Значит, она убила его, подумал я. Потом она продолжала ровно, через минуту, и я снова засомневался.
— Слава богу, ему было легче, чем он опасался, — пробормотала она.
Нет, это было немыслимо. Должно быть, он подкупил одного из негров. Но кто стоял и смотрел, не перехватывая? Кто был в комнате? Ну, в любом случае! — Я сделаю все, что в моих силах, чтобы помочь вам, — сказал я.
Ее взгляд не дрогнул. «Теперь так мало можно сделать», — ответила она, как будто не поняв, что я имею в виду.
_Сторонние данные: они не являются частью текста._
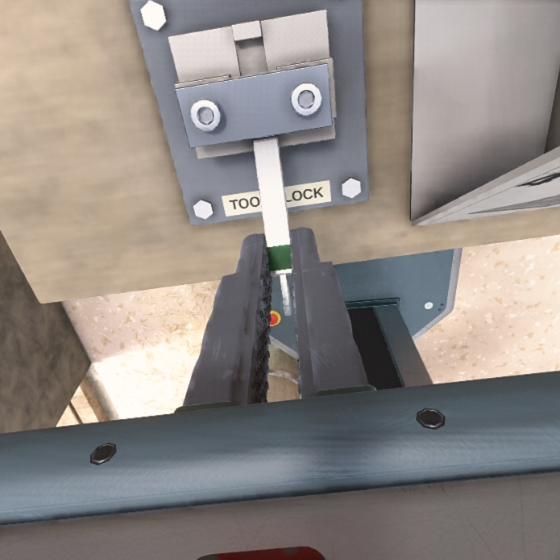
Вдруг, без предупреждения рыдания, крик отчаяния вырвался из нее, точно вырвался из груди. «Он был моей жизнью, — воскликнула она, — и я должна идти дальше!»
Этот звук был настолько мучителен, что, казалось, пронесся над кустом ракитника, словно порыв ветра. Я подождал, пока пустота не раскроется и не сомкнется над ним. Тогда я как можно тише спросил: «Что ты теперь будешь делать?»
Она собралась с содроганием боли. «Пока живут старики, я здесь привязан. Я должен вынести это до конца. Когда они умрут, я уеду и найду работу. Я отдаю своего мальчика в школу. Доктор Карстерс позаботится о нем, и он поможет мне, когда придет время. Пока мой мальчик нуждается во мне, выхода нет». Пока я слушал ее, я знал, что вопрос, сорвавшийся с моих губ, никогда не будет произнесен. Я всегда должен оставаться в неведении относительно истины. Больше всего я боялся, стоя там наедине с ней, что какая-то случайность может раскрыть тайну прежде, чем я успею сбежать. Мои глаза оставили ее лицо и блуждали по мертвым листьям у наших ног. Нет, мне не о чем было ее спросить.
— Приду ли я еще? Это все.
Она покачала головой. — Нет, если только я не пошлю за вами. Если ты мне понадобишься, я пошлю за тобой, — ответила она. но в глубине души я знал, что она никогда не пошлет за мной.
Я протянул руку, но она не взяла ее; и я чувствовал, что своим отказом она хотела, чтобы я понял, что она вне всякого утешения и всякой дружбы. Она была ближе к безрадостному небу и пустынным полям, чем к себе подобным.
Когда она отвернулась, шаль соскользнула с ее плеч на сухие листья, по которым она шла; но она не наклонилась, чтобы вернуть его, и я не сделал движения, чтобы следовать за ней. Много времени спустя после того, как она вошла в дом, я стоял там, глядя на одежду, которую она уронила. Затем, забравшись в свою коляску, я медленно поехал через поле и в лес.